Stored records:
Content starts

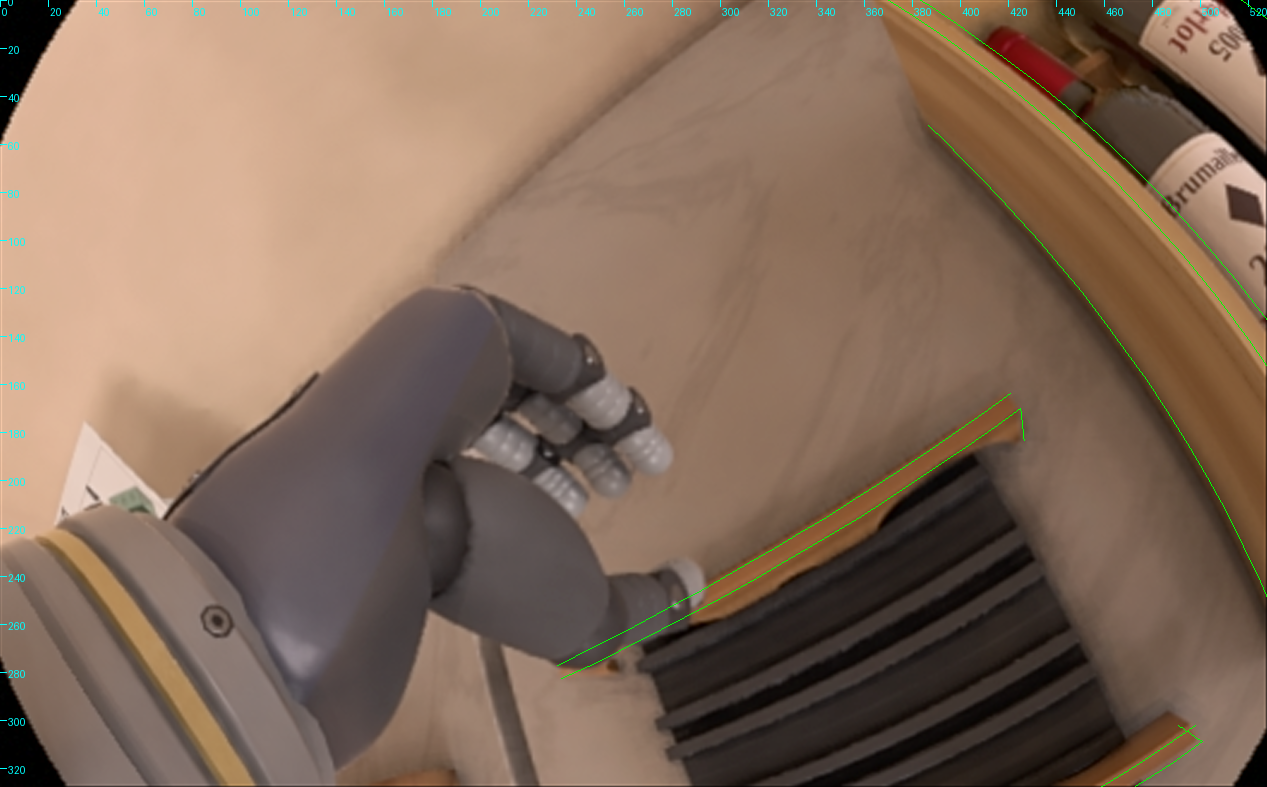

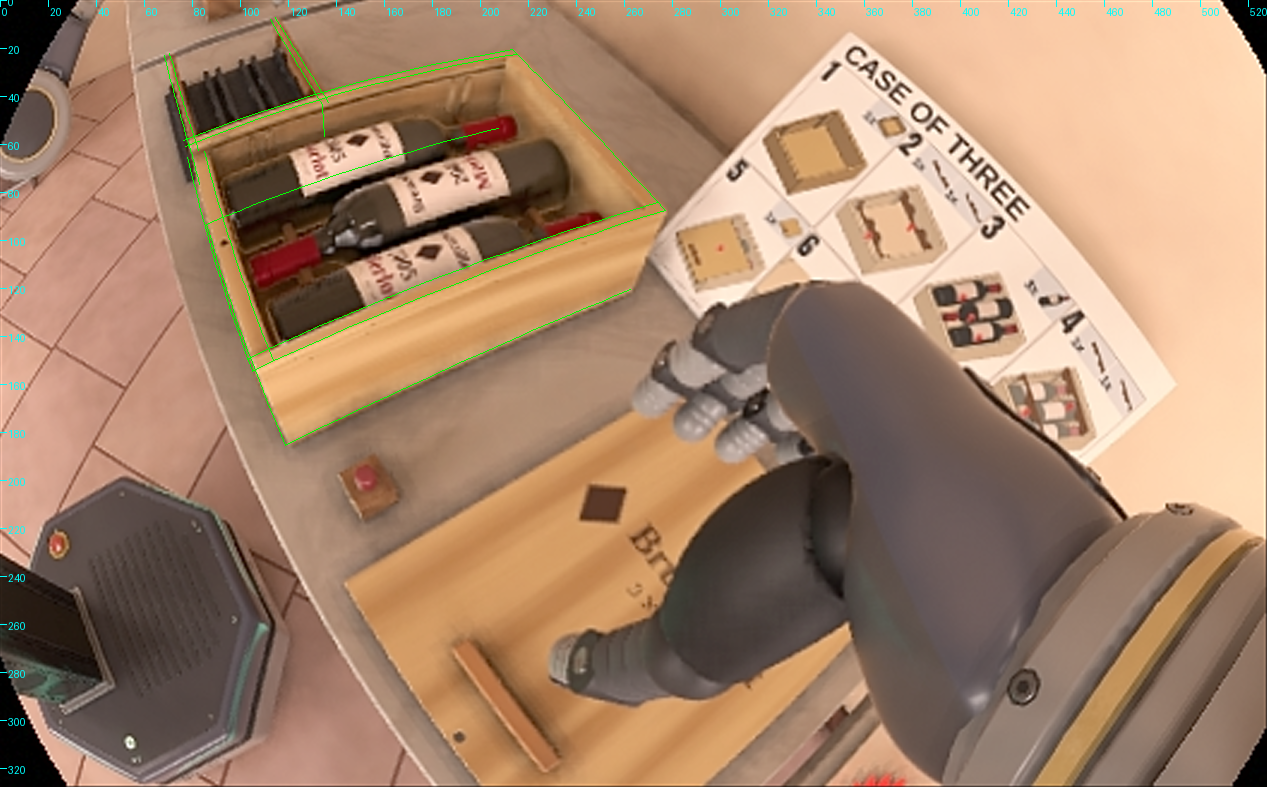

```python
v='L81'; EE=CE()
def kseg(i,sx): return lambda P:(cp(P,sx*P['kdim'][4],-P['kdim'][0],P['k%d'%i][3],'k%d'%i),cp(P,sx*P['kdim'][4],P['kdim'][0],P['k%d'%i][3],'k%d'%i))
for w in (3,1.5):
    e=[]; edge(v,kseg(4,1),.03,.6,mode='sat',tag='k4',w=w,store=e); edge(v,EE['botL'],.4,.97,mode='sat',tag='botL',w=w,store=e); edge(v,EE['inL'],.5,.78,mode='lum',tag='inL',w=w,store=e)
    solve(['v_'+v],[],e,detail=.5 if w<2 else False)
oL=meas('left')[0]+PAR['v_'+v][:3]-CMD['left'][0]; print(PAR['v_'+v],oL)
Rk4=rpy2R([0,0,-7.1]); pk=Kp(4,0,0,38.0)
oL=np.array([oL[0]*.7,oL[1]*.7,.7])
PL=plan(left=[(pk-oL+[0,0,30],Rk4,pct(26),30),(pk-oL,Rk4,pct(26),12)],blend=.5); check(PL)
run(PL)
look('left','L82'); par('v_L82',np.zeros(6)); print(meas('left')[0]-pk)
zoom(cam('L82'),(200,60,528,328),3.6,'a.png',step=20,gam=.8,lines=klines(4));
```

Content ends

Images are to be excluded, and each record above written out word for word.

```python
v='L81'; EE=CE()
def kseg(i,sx): return lambda P:(cp(P,sx*P['kdim'][4],-P['kdim'][0],P['k%d'%i][3],'k%d'%i),cp(P,sx*P['kdim'][4],P['kdim'][0],P['k%d'%i][3],'k%d'%i))
for w in (3,1.5):
    e=[]; edge(v,kseg(4,1),.03,.6,mode='sat',tag='k4',w=w,store=e); edge(v,EE['botL'],.4,.97,mode='sat',tag='botL',w=w,store=e); edge(v,EE['inL'],.5,.78,mode='lum',tag='inL',w=w,store=e)
    solve(['v_'+v],[],e,detail=.5 if w<2 else False)
oL=meas('left')[0]+PAR['v_'+v][:3]-CMD['left'][0]; print(PAR['v_'+v],oL)
Rk4=rpy2R([0,0,-7.1]); pk=Kp(4,0,0,38.0)
oL=np.array([oL[0]*.7,oL[1]*.7,.7])
PL=plan(left=[(pk-oL+[0,0,30],Rk4,pct(26),30),(pk-oL,Rk4,pct(26),12)],blend=.5); check(PL)
run(PL)
look('left','L82'); par('v_L82',np.zeros(6)); print(meas('left')[0]-pk)
zoom(cam('L82'),(200,60,528,328),3.6,'a.png',step=20,gam=.8,lines=klines(4));
```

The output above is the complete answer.